Extended Data Fig. 8: Sequence-specific NMR-resonance assignments of α-synuclein variants.
From: Regulation of α-synuclein by chaperones in mammalian cells
a–c, Two-dimensional [15N, 1H]-NMR spectra of 500 µM [U-13C, 15N]-α-synuclein (grey), 450 µM [U-13C, 15N]-acetyl-α-synuclein (dark violet) and 100 µM [U-15N]-∆N-α-synuclein (dark blue). The sequence-specific resonance assignments for wild-type as well as acetylated α-synuclein obtained from three-dimensional triple resonance experiments and from chemical-shift mapping of ΔN-α-synuclein are indicated. d, e, Two-dimensional [13C, 15N]-NMR spectra of 500 µM [U-13C, 15N]-α-synuclein (grey) and 450 µM [U-13C, 15N]-acetyl-α-synuclein (dark violet).
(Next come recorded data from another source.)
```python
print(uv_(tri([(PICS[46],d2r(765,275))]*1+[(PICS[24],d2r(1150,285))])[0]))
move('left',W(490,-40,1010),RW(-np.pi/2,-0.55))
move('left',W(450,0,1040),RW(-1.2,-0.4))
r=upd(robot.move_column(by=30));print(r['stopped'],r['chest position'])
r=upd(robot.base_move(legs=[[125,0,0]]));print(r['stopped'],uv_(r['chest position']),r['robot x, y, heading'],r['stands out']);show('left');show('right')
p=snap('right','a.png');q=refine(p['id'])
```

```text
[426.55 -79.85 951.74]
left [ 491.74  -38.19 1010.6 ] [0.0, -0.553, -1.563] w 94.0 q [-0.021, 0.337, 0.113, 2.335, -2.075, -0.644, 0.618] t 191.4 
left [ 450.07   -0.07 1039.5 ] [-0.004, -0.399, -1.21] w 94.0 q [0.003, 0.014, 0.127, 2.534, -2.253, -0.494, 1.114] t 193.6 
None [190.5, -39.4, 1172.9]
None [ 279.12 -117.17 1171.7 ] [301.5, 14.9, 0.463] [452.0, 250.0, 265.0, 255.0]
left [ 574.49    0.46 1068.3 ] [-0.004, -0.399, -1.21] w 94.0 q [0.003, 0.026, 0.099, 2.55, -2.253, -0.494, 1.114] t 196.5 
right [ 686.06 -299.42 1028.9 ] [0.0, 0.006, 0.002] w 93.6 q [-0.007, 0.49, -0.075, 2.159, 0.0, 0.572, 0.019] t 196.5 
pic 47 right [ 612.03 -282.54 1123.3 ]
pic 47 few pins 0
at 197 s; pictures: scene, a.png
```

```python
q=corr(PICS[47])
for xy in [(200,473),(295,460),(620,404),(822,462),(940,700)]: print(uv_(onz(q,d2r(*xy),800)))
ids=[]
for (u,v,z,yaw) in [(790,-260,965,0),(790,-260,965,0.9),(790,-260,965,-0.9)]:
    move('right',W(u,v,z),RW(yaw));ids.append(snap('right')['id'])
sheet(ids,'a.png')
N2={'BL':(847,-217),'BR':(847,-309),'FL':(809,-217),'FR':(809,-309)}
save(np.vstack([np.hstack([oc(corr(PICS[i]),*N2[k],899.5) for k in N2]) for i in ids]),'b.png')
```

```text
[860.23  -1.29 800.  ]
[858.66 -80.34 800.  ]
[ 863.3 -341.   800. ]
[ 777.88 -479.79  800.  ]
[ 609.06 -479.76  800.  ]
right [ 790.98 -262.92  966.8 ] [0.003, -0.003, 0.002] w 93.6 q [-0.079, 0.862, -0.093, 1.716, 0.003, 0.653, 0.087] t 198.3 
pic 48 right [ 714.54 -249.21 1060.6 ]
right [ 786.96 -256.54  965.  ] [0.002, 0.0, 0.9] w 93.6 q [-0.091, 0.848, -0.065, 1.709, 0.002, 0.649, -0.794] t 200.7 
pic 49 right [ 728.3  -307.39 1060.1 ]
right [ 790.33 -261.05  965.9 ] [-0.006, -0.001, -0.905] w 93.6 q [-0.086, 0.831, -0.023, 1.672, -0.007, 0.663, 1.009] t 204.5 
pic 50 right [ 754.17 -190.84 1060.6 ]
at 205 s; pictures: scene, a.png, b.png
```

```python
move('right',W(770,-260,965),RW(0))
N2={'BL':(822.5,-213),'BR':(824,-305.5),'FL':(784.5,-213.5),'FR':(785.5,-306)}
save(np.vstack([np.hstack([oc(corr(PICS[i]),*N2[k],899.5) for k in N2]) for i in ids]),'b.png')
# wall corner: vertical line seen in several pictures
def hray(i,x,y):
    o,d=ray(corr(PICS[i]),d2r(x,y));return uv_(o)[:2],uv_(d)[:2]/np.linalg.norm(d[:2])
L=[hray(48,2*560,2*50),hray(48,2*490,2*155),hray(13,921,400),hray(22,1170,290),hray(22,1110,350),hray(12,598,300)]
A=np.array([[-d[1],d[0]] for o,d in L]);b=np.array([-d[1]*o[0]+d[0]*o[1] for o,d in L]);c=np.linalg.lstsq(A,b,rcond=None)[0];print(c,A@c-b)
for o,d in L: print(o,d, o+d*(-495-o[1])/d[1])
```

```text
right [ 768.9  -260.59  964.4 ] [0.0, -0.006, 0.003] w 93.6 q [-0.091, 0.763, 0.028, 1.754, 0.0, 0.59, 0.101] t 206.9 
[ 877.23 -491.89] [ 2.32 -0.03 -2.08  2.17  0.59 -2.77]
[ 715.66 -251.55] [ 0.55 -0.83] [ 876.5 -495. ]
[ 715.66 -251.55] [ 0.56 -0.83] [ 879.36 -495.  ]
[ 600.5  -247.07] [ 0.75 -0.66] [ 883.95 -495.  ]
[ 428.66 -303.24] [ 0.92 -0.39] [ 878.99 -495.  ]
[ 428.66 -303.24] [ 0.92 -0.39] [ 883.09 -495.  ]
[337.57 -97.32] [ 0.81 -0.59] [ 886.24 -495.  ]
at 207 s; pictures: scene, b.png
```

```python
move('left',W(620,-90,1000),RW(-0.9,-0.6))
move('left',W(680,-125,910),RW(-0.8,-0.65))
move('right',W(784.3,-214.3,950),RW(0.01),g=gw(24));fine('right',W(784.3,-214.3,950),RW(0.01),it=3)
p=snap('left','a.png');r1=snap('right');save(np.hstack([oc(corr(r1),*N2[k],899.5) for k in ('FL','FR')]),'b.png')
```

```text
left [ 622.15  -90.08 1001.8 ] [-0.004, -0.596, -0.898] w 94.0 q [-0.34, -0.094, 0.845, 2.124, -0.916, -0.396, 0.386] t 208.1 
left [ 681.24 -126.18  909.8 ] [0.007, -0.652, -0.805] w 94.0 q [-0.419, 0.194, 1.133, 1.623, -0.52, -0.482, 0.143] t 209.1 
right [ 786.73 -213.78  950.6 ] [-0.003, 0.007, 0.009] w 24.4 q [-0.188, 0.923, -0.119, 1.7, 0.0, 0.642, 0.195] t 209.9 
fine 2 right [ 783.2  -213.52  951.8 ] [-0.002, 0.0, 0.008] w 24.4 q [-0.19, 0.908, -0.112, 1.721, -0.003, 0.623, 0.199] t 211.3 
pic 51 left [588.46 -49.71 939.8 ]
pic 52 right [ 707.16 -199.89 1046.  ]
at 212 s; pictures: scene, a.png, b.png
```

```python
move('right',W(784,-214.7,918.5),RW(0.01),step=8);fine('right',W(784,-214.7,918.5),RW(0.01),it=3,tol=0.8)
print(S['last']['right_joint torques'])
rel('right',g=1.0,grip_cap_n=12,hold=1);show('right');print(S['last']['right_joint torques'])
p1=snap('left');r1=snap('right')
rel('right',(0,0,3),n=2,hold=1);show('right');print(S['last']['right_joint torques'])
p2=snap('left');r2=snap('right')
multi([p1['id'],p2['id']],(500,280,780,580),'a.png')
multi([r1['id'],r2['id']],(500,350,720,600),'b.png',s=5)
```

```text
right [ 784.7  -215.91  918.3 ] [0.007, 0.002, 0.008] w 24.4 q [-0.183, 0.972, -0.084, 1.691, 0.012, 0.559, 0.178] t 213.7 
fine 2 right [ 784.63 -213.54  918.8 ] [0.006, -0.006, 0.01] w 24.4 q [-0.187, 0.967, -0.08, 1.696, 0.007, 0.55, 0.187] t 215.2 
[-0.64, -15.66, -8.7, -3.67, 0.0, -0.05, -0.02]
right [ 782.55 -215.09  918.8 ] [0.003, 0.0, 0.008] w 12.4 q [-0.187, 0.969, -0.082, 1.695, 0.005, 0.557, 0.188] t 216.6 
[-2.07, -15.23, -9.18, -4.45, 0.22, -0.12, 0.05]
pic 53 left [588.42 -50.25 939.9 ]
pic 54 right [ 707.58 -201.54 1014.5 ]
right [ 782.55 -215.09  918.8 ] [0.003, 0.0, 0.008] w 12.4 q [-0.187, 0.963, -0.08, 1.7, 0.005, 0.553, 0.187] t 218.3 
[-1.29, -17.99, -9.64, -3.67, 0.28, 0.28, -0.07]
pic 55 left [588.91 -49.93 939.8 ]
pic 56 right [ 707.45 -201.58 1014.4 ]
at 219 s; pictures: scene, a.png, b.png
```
The sequence-specific resonance assignments for wild-type and acetylated α-synuclein obtained from three-dimensional triple resonance experiments are indicated. f, Residue-resolved combined chemical-shift perturbations of the amide moieties for acetyl-α-synuclein (dark violet) and ΔN-α-synuclein (dark blue) versus wild-type α-synuclein. g, Residue-resolved combined chemical-shift difference of the carbonyl-amide moieties for acetyl-α-synuclein (dark violet) versus wild-type α-synuclein. [15N, 1H]-NMR spectra in a–c were measured five times and [13C, 15N]-NMR spectra (d, e) were measured in duplicates, all yielding similar results.